During the day, they passed several other villages and by the end of the day, there were only five boats left, though several other boats joined them as they stopped for the night, stopping early in the afternoon. Tents, food and two chairs appeared. Manueline sat in one of them and called the old woman over to her. She told the old woman to sit on the ground. She asked about the villages they had passed; what were their names, what happened to them when the boat people went to them. The old woman shrugged her shoulders saying the names didn't matter. The people went to them and told them that death had come among them, that they could stay in their villages and wait for it to come again or they could get up and follow it now. Death was calling to them. The personification of death had come into the world and they would be fools to think the world could ever be the same again.

She shrugged her shoulders again, "Some people ignore the call, some people choose to come. In that first large village that we passed today, some of the local people became angry and tried to drive the boat people away. Many of the village people said they would come, there was fighting. They burnt the village. See, almost all of them are coming. She pointed upstream towards a huge straggling crowd of boats that was coming down in the gathering dusk towards them. The boats stopped upstream and downstream from where they were. Manueline sat eating the evening meal, disturbed by the noise of the people on the beach.

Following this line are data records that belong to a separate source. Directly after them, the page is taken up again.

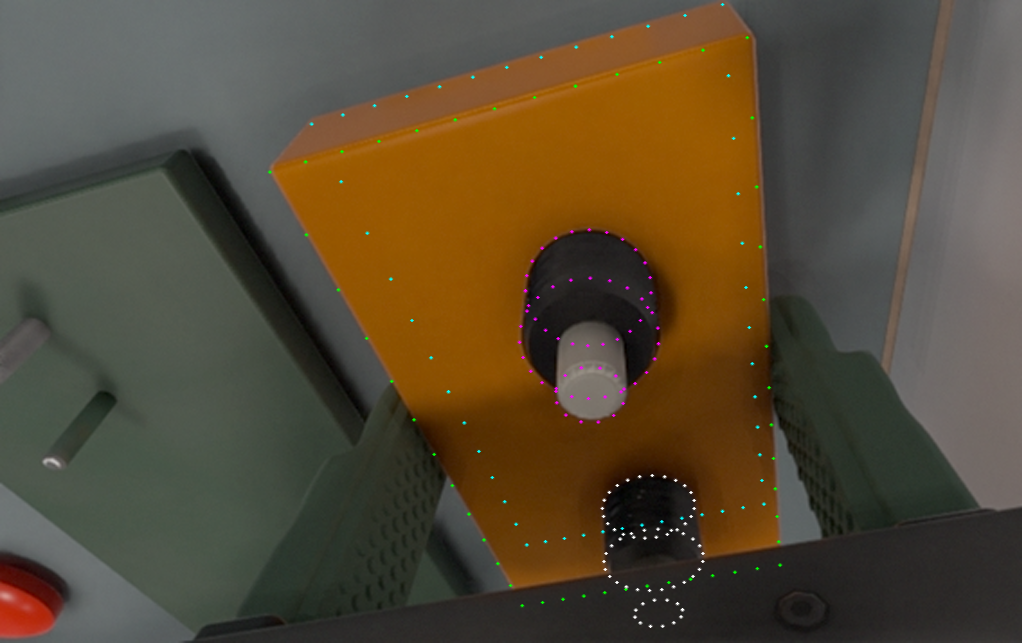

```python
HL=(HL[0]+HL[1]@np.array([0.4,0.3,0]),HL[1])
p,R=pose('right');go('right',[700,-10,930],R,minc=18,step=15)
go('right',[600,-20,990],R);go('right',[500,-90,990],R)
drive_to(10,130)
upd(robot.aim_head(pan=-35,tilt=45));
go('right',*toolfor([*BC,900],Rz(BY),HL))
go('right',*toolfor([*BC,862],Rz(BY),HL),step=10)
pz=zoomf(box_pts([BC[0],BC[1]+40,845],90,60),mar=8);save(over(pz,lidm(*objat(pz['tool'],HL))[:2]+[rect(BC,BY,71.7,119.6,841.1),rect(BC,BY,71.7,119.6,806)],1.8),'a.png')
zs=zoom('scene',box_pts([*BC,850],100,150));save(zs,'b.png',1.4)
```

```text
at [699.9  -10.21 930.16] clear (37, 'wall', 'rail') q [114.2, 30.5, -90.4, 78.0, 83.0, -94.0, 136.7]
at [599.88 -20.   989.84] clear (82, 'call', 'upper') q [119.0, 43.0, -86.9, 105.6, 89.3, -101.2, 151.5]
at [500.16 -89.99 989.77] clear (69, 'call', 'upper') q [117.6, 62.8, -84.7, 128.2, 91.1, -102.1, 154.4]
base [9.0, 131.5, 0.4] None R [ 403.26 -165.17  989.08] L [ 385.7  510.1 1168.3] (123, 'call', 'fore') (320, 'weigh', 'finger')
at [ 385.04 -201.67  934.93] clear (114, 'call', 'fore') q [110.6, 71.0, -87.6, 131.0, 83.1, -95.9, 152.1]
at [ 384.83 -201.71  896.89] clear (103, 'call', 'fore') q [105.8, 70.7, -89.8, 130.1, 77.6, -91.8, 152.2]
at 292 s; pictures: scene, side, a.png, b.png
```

She called the old woman over telling her, "Come, walk with me." They walked together up the beach through the rough camps made by the boat people. Manueline walked with the old woman on one side, the wolf on the other. They came upon a man beating a woman as a group of people stood by and watched. Manueline cried out that they should stop. At first, the people didn't know who she was but then they realized and they pulled the man off, separating him from the woman. The man was angry and fearful at the same time, claiming the woman was his and she was unfaithful to him. Manueline spoke with anger in her voice and her expression, "No one belongs to anyone else. Anyone making such a claim deserves death."

She turned her back on them hearing a brief anguished cry from the man followed by silence. Manueline walked on with the old woman; the rumor of her coming spread up the beach ahead of her. Several people came to her, prostrating themselves on the ground asking her to intercede in something or pass judgment. Some, mostly men, she ignored. To others, she listened briefly and spoke for or against them, making it clear she would tolerate no violence or intimidation between the people on the beach. In truth, she cared very little for them but she recognized she would have to impose some sort of order or they would just become a mob.

Twice she heard people speak against her or against Wals. Both times they died, killed by the people around them. The second time she interfered, too late to save the man involved but she told them, if people didn't want to be there, they should be sent away, there was no need to kill them. They would die in the end anyway. Manueline walked both up and down the beach returning eventually to sit with Wals before she sent him off to bed and went to bed herself. The wolf left, hunting in the night. She heard him howling at the moon and dreamt of the forest, dark and warm on a summer night.